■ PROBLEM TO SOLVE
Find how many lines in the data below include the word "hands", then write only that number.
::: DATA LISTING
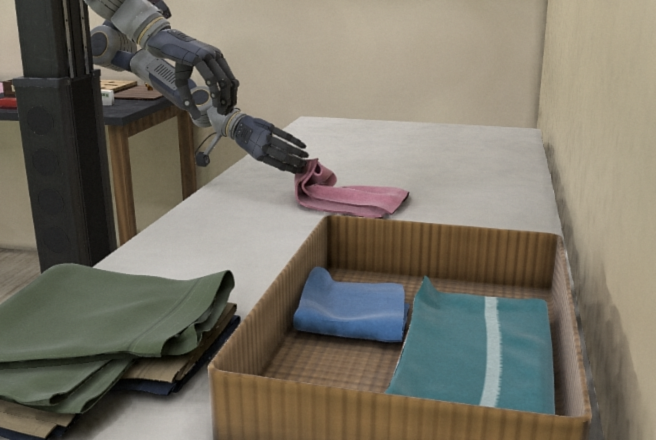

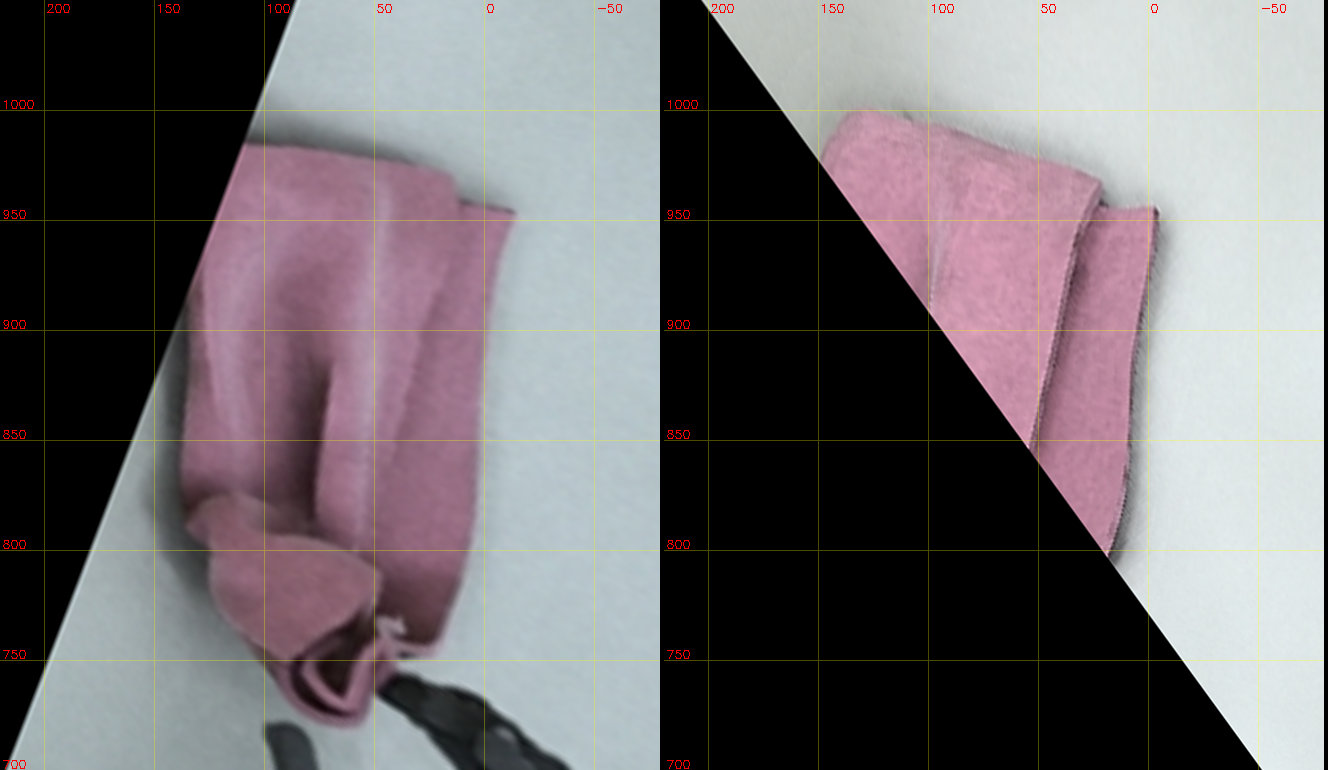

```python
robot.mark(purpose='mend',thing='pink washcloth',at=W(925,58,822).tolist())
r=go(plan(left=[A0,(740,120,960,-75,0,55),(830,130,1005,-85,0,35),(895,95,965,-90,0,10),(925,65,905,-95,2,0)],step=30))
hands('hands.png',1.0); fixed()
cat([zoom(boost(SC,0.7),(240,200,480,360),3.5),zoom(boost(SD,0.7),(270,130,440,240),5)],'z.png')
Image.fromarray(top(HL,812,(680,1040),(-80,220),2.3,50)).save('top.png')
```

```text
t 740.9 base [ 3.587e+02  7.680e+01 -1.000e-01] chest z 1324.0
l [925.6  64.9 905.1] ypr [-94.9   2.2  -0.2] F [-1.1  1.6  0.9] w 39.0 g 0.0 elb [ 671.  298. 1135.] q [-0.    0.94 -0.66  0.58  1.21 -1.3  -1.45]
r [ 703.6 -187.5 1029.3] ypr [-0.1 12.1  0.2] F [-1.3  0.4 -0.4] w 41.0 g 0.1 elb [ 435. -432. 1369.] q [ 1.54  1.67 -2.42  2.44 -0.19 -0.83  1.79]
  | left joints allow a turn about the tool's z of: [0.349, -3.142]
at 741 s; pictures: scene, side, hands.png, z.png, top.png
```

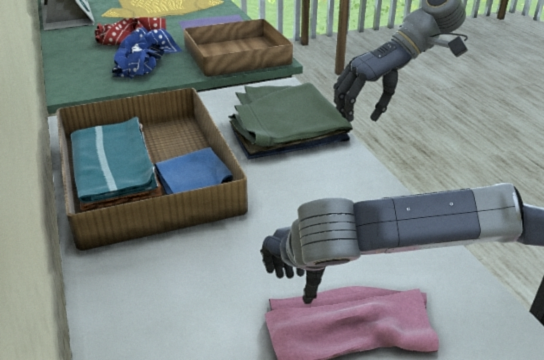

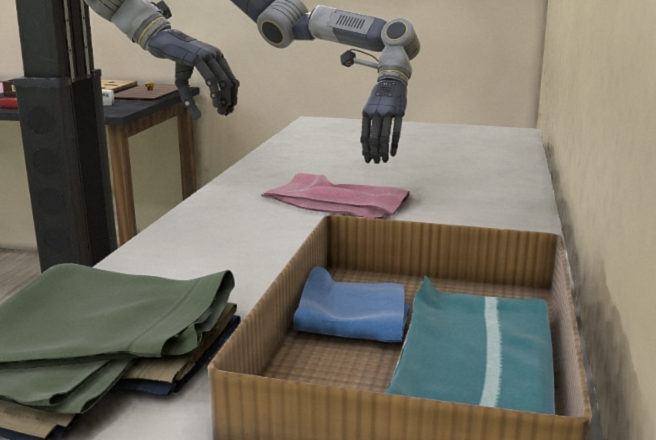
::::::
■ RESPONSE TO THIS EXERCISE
2